Large Language Model Sentinel: LLM Agent for Adversarial Purification
Guang Lin, Toshihisa Tanaka, Qibin Zhao
TL;DR
This paper tackles adversarial attacks on large language models by introducing LLAMOS, a defense framework that purifies adversarial text prior to classification using a dedicated LLM-based defense agent guided by in-context learning. The method consists of two components—Agent Instruction and Defense Guidance—forming a pre-processing purifier that operates without retraining the target LLM, and it demonstrates substantial robustness gains on GLUE across LLAMA-2 and GPT-3.5, including notable reductions in attack success rate and improvements in robust accuracy. The work also explores an online adversarial system with defense and attack agents to study dynamics and generalization, highlighting both the strengths of LLAMOS and the challenges inherent in adversarial purification, such as semantic shifts and potential purification loops. Overall, LLAMOS offers a cost-effective, plug-and-play approach to enhance LLM robustness against unseen textual attacks, with promising directions for leveraging in-context learning and multi-agent interactions in defense strategies.
Abstract
Over the past two years, the use of large language models (LLMs) has advanced rapidly.

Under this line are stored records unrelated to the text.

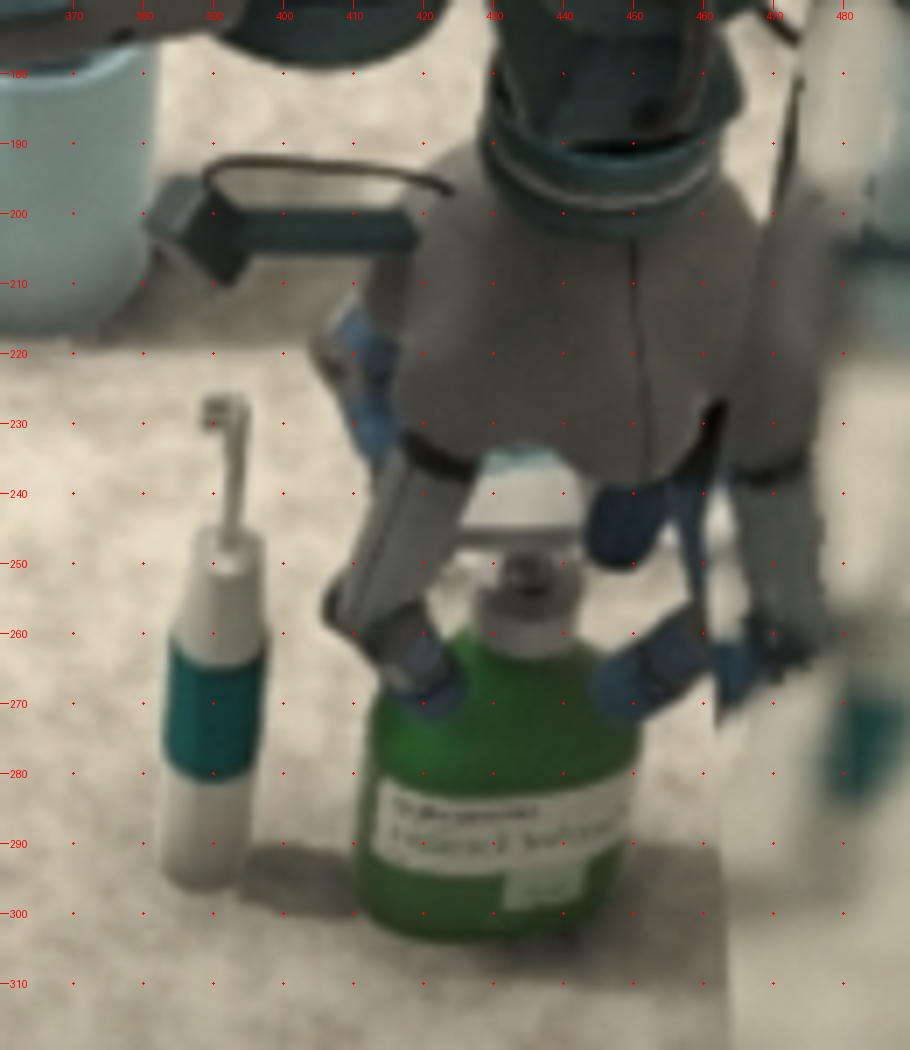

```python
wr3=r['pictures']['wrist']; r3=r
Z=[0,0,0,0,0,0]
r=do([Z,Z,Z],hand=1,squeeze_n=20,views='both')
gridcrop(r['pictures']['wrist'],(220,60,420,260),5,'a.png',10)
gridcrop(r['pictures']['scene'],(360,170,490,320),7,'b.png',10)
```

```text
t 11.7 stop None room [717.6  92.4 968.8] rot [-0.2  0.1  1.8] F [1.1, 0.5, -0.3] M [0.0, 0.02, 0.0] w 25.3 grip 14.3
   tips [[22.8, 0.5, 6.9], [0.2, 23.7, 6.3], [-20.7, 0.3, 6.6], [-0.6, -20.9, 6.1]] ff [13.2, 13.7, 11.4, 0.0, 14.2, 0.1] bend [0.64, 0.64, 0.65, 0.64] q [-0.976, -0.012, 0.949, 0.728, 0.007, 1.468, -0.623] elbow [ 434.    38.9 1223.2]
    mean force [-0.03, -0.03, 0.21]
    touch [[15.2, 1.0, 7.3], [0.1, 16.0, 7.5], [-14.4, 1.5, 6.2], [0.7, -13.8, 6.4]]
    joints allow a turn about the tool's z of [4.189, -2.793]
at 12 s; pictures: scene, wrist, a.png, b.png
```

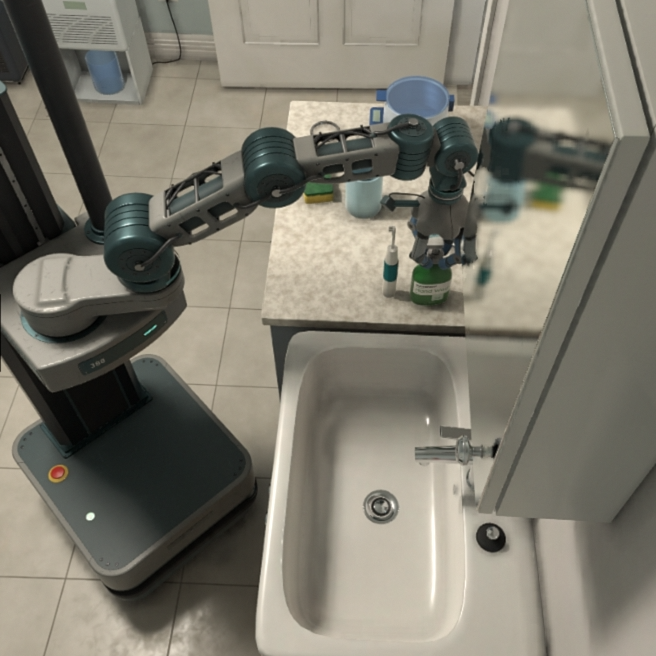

While these LLMs offer considerable convenience, they also raise security concerns, as LLMs are vulnerable to adversarial attacks by some well-designed textual perturbations. In this paper, we introduce a novel defense technique named Large LAnguage MOdel Sentinel (LLAMOS), which is designed to enhance the adversarial robustness of LLMs by purifying the adversarial textual examples before feeding them into the target LLM. Our method comprises two main components: a) Agent instruction, which can simulate a new agent for adversarial defense, altering minimal characters to maintain the original meaning of the sentence while defending against attacks; b) Defense guidance, which provides strategies for modifying clean or adversarial examples to ensure effective defense and accurate outputs from the target LLMs. Remarkably, the defense agent demonstrates robust defensive capabilities even without learning from adversarial examples. Additionally, we conduct an intriguing adversarial experiment where we develop two agents, one for defense and one for attack, and engage them in mutual confrontation. During the adversarial interactions, neither agent completely beat the other. Extensive experiments on both open-source and closed-source LLMs demonstrate that our method effectively defends against adversarial attacks, thereby enhancing adversarial robustness.